Abstract This article explores the responses to early modern colonial enterprises in the writings of four major English writers: Edmund Spenser, Sir Walter Raleigh, Gabriel Harvey and Thomas Nashe. The article shows how diverse responses to such undertakings were and that there was as much hostility and indifference as there was enthusiasm, not only for political and/or moral reasons but also because expensive overseas ventures were sometimes thought of as a needless waste of money and lives. In doing so the article aims to contribute towards recent calls to ‘decolonize’ the university and the curriculum, showing that responses to colonialism in colonising societies were never monolithic and that it is important that this historical reality is recognised if we are to engage seriously with the impact of colonialism and imperialism.
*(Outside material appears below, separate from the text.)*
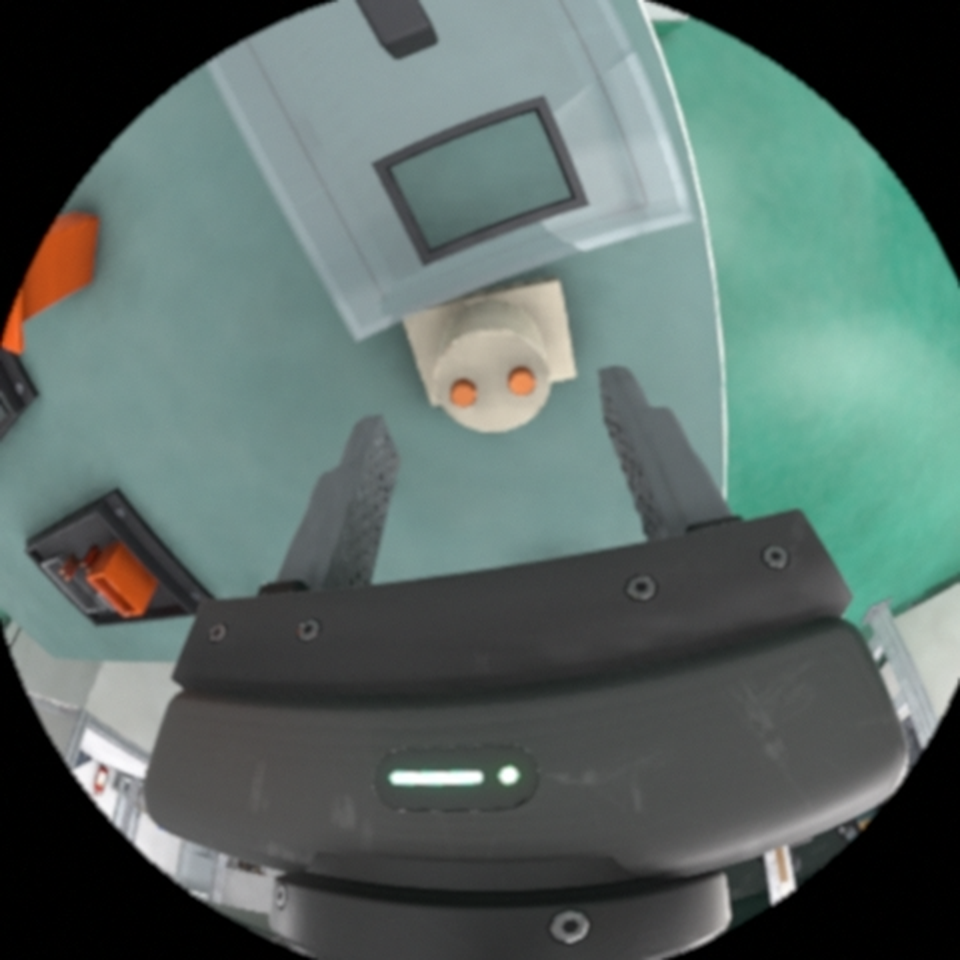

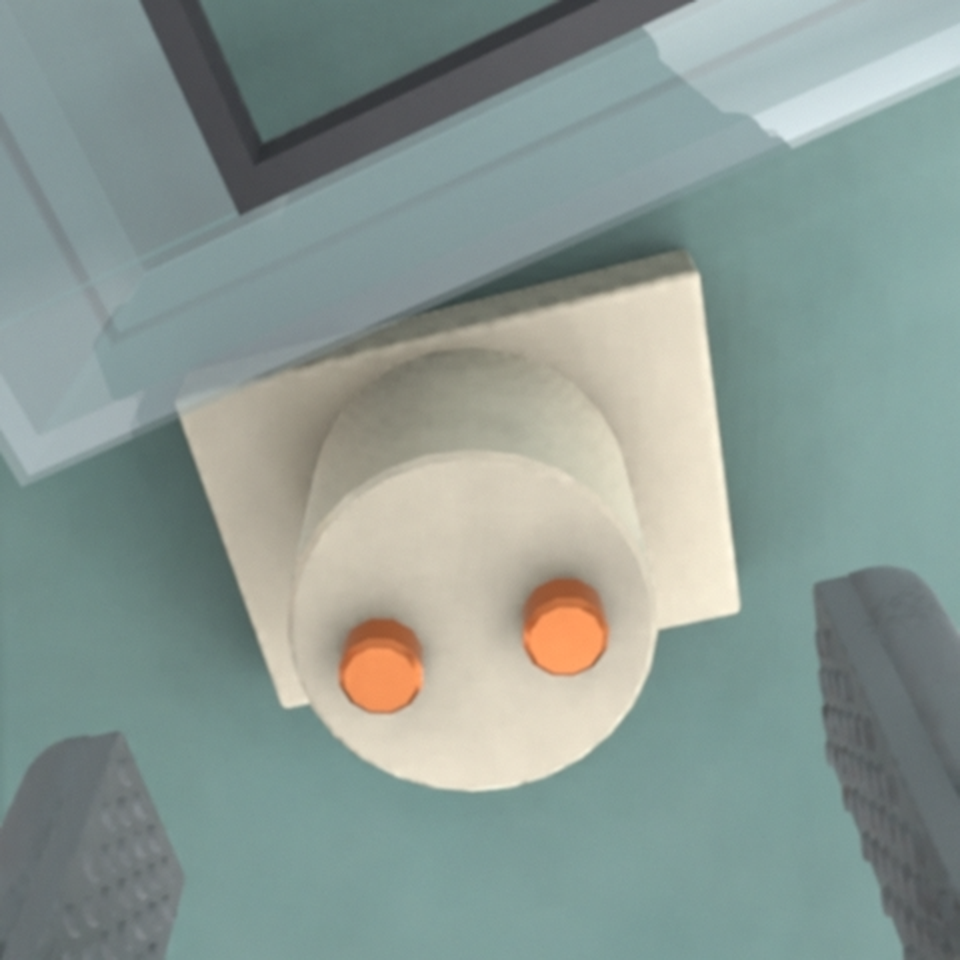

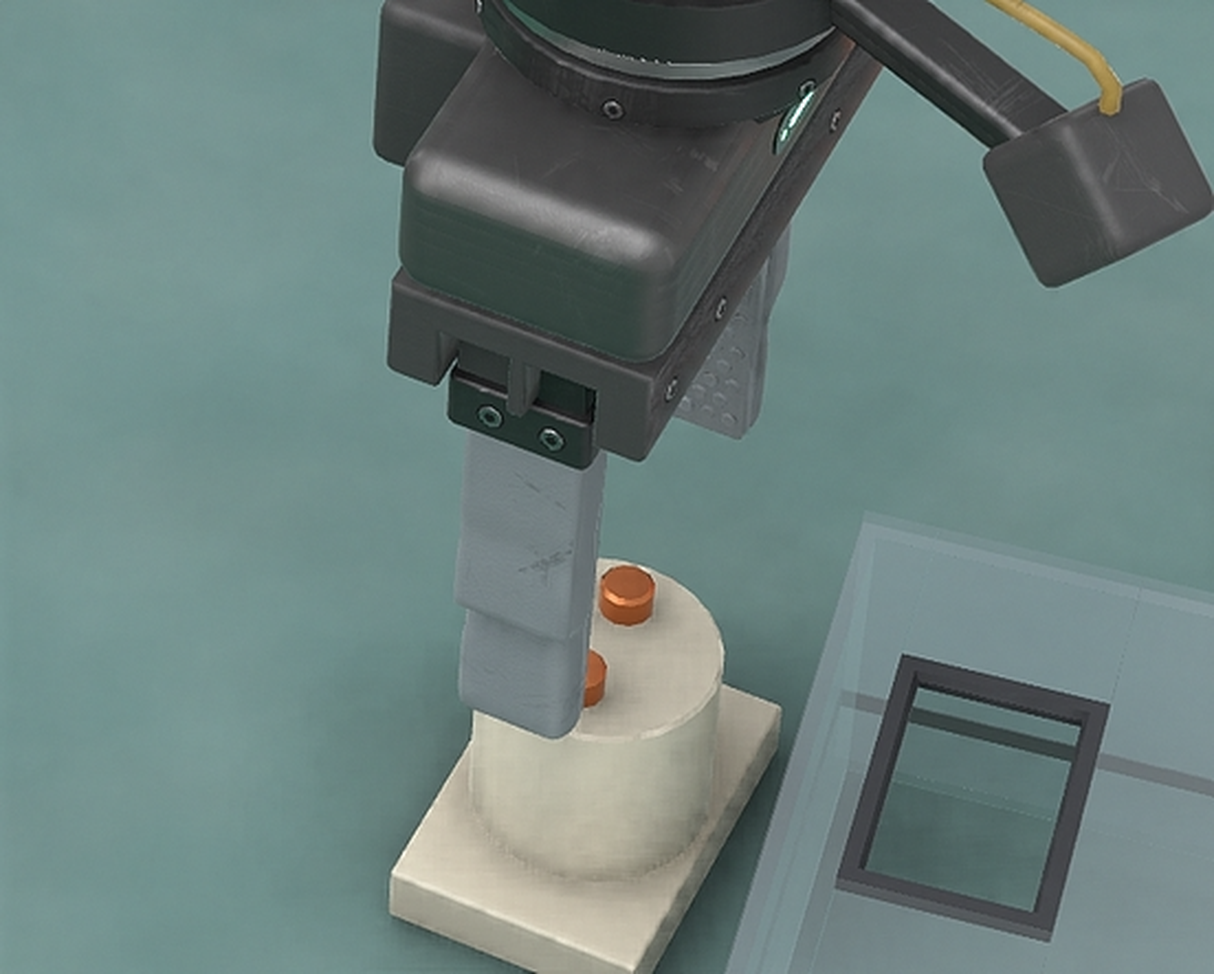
Harvey and Raleigh were enthusiastic proponents of the benefits of colonial settlements, and took their cue from reading Richard Hakluyt the Younger’s Principal Navigations (1589), which suggested that the English had always thrived when they had ventured overseas and expanded their dominions. Spenser was much more ambivalent, despite his status as a colonist in Ireland after 1580, and Nashe was scornful of the purpose of such grand plans. For Nashe, partly inspired by his vitriolic quarrel with Harvey, it was much more important to concentrate on the locality of England itself and he accuses others of failing to see what surrounds them because they have been misled by the prospect of plunder and profit from exotic lands.